空手道場を経営する原告が、同じく空手道場を経営する被告に対し、フェイスブック上の投稿によって名誉権を侵害され、営業上の信用を害する虚偽の事実を流布されたとして、損害賠償請求をしました。これに対し被告は、投稿をみた不特定多数の者が、その投稿が原告に関する投稿であると認識することはできないと反論しました。

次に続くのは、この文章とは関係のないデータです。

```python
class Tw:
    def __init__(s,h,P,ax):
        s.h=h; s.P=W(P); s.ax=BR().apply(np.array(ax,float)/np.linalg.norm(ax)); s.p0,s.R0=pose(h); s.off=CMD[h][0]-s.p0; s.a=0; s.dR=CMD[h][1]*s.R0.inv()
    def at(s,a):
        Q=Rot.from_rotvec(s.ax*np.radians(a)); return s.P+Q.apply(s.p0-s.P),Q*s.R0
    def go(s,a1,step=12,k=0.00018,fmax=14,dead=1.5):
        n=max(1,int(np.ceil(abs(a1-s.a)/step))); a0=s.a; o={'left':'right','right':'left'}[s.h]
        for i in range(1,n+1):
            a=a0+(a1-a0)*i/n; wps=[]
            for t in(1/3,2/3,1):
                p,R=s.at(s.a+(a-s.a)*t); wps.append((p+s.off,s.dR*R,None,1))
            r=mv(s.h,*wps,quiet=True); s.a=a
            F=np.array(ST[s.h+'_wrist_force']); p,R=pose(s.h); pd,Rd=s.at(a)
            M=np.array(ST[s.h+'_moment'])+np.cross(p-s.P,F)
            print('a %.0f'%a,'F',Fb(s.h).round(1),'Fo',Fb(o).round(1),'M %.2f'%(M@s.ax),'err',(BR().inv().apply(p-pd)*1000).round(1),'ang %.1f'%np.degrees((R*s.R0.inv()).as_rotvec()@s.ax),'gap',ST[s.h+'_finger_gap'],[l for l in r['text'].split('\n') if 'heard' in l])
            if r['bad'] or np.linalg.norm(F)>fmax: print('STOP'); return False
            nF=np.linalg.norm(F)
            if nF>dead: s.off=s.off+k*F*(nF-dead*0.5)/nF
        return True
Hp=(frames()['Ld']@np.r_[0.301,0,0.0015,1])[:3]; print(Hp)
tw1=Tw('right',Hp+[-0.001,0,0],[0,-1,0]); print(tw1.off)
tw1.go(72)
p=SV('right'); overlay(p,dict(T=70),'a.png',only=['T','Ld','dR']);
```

東京地裁令和6年7月18日判決(判例タイムズ1534号237頁)は、「被告のフェイスブックには、他の流派の空手関係者を含む多数のフォロワーがおり、その中には、Fや原告と面識がある者も複数人含まれて」おり、「本件道場の指導員をも務めていたFの際立った活躍ぶりに照らしても、本件各投稿の閲覧者には、原告と面識がある又は原告がFの所属していた道場の道場主であるという知識を有する者が多数存在した」(「F」は原告の空手道場の所属する者)として、被告の反論を斥けました。

SNSの投稿で実名を挙げなくても、投稿を閲覧する者の中にその人物だと特定できる人がいるのであれば、その人物の名誉権を侵害したと認められる可能性があります。SNSで投稿する際には、この点に十分注意する必要があります。